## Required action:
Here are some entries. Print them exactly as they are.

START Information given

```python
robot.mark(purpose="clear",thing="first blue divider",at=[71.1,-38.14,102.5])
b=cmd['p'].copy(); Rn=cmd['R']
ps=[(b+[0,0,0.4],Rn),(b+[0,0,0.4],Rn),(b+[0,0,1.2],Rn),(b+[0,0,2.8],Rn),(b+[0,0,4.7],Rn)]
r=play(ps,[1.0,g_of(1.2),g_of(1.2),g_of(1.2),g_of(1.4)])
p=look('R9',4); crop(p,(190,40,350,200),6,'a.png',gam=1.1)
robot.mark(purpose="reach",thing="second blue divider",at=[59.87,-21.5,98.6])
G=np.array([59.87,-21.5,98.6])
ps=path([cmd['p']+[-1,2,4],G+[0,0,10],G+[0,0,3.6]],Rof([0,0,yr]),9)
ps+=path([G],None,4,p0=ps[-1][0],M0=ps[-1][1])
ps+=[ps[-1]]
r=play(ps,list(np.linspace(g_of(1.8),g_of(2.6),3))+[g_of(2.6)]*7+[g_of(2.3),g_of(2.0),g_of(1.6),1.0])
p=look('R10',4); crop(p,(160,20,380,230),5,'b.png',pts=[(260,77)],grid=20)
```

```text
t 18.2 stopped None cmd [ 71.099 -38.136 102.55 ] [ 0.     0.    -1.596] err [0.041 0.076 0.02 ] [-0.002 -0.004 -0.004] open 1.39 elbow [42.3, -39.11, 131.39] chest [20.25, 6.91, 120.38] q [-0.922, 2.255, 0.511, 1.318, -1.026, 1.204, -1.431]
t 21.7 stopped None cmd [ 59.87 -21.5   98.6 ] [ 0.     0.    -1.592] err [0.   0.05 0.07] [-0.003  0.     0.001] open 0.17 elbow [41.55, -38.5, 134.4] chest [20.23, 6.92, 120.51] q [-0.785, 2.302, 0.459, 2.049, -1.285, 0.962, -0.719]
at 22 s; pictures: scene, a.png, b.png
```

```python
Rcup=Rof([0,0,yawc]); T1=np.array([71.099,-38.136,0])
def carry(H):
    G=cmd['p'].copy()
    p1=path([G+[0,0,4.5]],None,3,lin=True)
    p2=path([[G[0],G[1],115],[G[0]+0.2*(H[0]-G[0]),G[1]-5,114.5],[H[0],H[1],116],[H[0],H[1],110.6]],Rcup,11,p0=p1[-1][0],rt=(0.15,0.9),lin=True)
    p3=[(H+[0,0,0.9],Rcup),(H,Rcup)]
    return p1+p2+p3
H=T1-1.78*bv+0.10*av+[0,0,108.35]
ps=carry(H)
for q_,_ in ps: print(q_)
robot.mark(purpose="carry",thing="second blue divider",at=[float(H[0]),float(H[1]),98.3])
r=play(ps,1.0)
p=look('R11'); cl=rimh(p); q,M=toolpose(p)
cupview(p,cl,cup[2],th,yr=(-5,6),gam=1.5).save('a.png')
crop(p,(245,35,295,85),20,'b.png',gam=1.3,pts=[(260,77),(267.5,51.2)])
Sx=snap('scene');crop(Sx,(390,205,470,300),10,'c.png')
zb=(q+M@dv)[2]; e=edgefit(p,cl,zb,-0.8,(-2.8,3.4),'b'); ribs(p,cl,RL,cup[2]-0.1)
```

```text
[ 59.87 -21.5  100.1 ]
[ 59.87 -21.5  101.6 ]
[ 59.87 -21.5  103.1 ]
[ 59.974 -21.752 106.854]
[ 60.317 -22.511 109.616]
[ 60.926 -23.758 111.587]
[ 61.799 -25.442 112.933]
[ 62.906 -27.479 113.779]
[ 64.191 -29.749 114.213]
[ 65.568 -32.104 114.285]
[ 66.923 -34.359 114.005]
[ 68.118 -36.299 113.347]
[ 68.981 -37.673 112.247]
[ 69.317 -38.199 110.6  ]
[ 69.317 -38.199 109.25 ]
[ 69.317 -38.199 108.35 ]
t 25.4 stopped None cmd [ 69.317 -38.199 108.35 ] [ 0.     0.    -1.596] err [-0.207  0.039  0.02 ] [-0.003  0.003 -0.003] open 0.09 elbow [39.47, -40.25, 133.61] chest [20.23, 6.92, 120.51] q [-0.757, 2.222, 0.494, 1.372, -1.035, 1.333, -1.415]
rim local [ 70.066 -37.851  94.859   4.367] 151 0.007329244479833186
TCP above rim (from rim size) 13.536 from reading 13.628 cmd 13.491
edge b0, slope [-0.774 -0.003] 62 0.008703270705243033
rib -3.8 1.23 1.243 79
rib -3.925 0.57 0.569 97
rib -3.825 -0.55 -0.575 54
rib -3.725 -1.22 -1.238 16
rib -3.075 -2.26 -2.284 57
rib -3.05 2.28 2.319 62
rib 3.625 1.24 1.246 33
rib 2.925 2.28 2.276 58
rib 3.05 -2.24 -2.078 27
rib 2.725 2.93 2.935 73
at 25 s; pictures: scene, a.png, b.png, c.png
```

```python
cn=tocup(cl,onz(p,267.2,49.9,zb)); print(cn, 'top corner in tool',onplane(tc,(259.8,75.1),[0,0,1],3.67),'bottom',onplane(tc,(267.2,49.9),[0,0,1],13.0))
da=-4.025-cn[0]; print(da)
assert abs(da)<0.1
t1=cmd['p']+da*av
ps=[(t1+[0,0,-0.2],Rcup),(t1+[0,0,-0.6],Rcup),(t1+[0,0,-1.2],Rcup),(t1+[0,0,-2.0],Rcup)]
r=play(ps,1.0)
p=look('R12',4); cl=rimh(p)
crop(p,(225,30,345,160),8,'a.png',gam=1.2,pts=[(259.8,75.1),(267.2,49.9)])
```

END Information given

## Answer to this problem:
```python
robot.mark(purpose="clear",thing="first blue divider",at=[71.1,-38.14,102.5])
b=cmd['p'].copy(); Rn=cmd['R']
ps=[(b+[0,0,0.4],Rn),(b+[0,0,0.4],Rn),(b+[0,0,1.2],Rn),(b+[0,0,2.8],Rn),(b+[0,0,4.7],Rn)]
r=play(ps,[1.0,g_of(1.2),g_of(1.2),g_of(1.2),g_of(1.4)])
p=look('R9',4); crop(p,(190,40,350,200),6,'a.png',gam=1.1)
robot.mark(purpose="reach",thing="second blue divider",at=[59.87,-21.5,98.6])
G=np.array([59.87,-21.5,98.6])
ps=path([cmd['p']+[-1,2,4],G+[0,0,10],G+[0,0,3.6]],Rof([0,0,yr]),9)
ps+=path([G],None,4,p0=ps[-1][0],M0=ps[-1][1])
ps+=[ps[-1]]
r=play(ps,list(np.linspace(g_of(1.8),g_of(2.6),3))+[g_of(2.6)]*7+[g_of(2.3),g_of(2.0),g_of(1.6),1.0])
p=look('R10',4); crop(p,(160,20,380,230),5,'b.png',pts=[(260,77)],grid=20)
```

```text
t 18.2 stopped None cmd [ 71.099 -38.136 102.55 ] [ 0.     0.    -1.596] err [0.041 0.076 0.02 ] [-0.002 -0.004 -0.004] open 1.39 elbow [42.3, -39.11, 131.39] chest [20.25, 6.91, 120.38] q [-0.922, 2.255, 0.511, 1.318, -1.026, 1.204, -1.431]
t 21.7 stopped None cmd [ 59.87 -21.5   98.6 ] [ 0.     0.    -1.592] err [0.   0.05 0.07] [-0.003  0.     0.001] open 0.17 elbow [41.55, -38.5, 134.4] chest [20.23, 6.92, 120.51] q [-0.785, 2.302, 0.459, 2.049, -1.285, 0.962, -0.719]
at 22 s; pictures: scene, a.png, b.png
```

```python
Rcup=Rof([0,0,yawc]); T1=np.array([71.099,-38.136,0])
def carry(H):
    G=cmd['p'].copy()
    p1=path([G+[0,0,4.5]],None,3,lin=True)
    p2=path([[G[0],G[1],115],[G[0]+0.2*(H[0]-G[0]),G[1]-5,114.5],[H[0],H[1],116],[H[0],H[1],110.6]],Rcup,11,p0=p1[-1][0],rt=(0.15,0.9),lin=True)
    p3=[(H+[0,0,0.9],Rcup),(H,Rcup)]
    return p1+p2+p3
H=T1-1.78*bv+0.10*av+[0,0,108.35]
ps=carry(H)
for q_,_ in ps: print(q_)
robot.mark(purpose="carry",thing="second blue divider",at=[float(H[0]),float(H[1]),98.3])
r=play(ps,1.0)
p=look('R11'); cl=rimh(p); q,M=toolpose(p)
cupview(p,cl,cup[2],th,yr=(-5,6),gam=1.5).save('a.png')
crop(p,(245,35,295,85),20,'b.png',gam=1.3,pts=[(260,77),(267.5,51.2)])
Sx=snap('scene');crop(Sx,(390,205,470,300),10,'c.png')
zb=(q+M@dv)[2]; e=edgefit(p,cl,zb,-0.8,(-2.8,3.4),'b'); ribs(p,cl,RL,cup[2]-0.1)
```

```text
[ 59.87 -21.5  100.1 ]
[ 59.87 -21.5  101.6 ]
[ 59.87 -21.5  103.1 ]
[ 59.974 -21.752 106.854]
[ 60.317 -22.511 109.616]
[ 60.926 -23.758 111.587]
[ 61.799 -25.442 112.933]
[ 62.906 -27.479 113.779]
[ 64.191 -29.749 114.213]
[ 65.568 -32.104 114.285]
[ 66.923 -34.359 114.005]
[ 68.118 -36.299 113.347]
[ 68.981 -37.673 112.247]
[ 69.317 -38.199 110.6  ]
[ 69.317 -38.199 109.25 ]
[ 69.317 -38.199 108.35 ]
t 25.4 stopped None cmd [ 69.317 -38.199 108.35 ] [ 0.     0.    -1.596] err [-0.207  0.039  0.02 ] [-0.003  0.003 -0.003] open 0.09 elbow [39.47, -40.25, 133.61] chest [20.23, 6.92, 120.51] q [-0.757, 2.222, 0.494, 1.372, -1.035, 1.333, -1.415]
rim local [ 70.066 -37.851  94.859   4.367] 151 0.007329244479833186
TCP above rim (from rim size) 13.536 from reading 13.628 cmd 13.491
edge b0, slope [-0.774 -0.003] 62 0.008703270705243033
rib -3.8 1.23 1.243 79
rib -3.925 0.57 0.569 97
rib -3.825 -0.55 -0.575 54
rib -3.725 -1.22 -1.238 16
rib -3.075 -2.26 -2.284 57
rib -3.05 2.28 2.319 62
rib 3.625 1.24 1.246 33
rib 2.925 2.28 2.276 58
rib 3.05 -2.24 -2.078 27
rib 2.725 2.93 2.935 73
at 25 s; pictures: scene, a.png, b.png, c.png
```

```python
cn=tocup(cl,onz(p,267.2,49.9,zb)); print(cn, 'top corner in tool',onplane(tc,(259.8,75.1),[0,0,1],3.67),'bottom',onplane(tc,(267.2,49.9),[0,0,1],13.0))
da=-4.025-cn[0]; print(da)
assert abs(da)<0.1
t1=cmd['p']+da*av
ps=[(t1+[0,0,-0.2],Rcup),(t1+[0,0,-0.6],Rcup),(t1+[0,0,-1.2],Rcup),(t1+[0,0,-2.0],Rcup)]
r=play(ps,1.0)
p=look('R12',4); cl=rimh(p)
crop(p,(225,30,345,160),8,'a.png',gam=1.2,pts=[(259.8,75.1),(267.2,49.9)])
```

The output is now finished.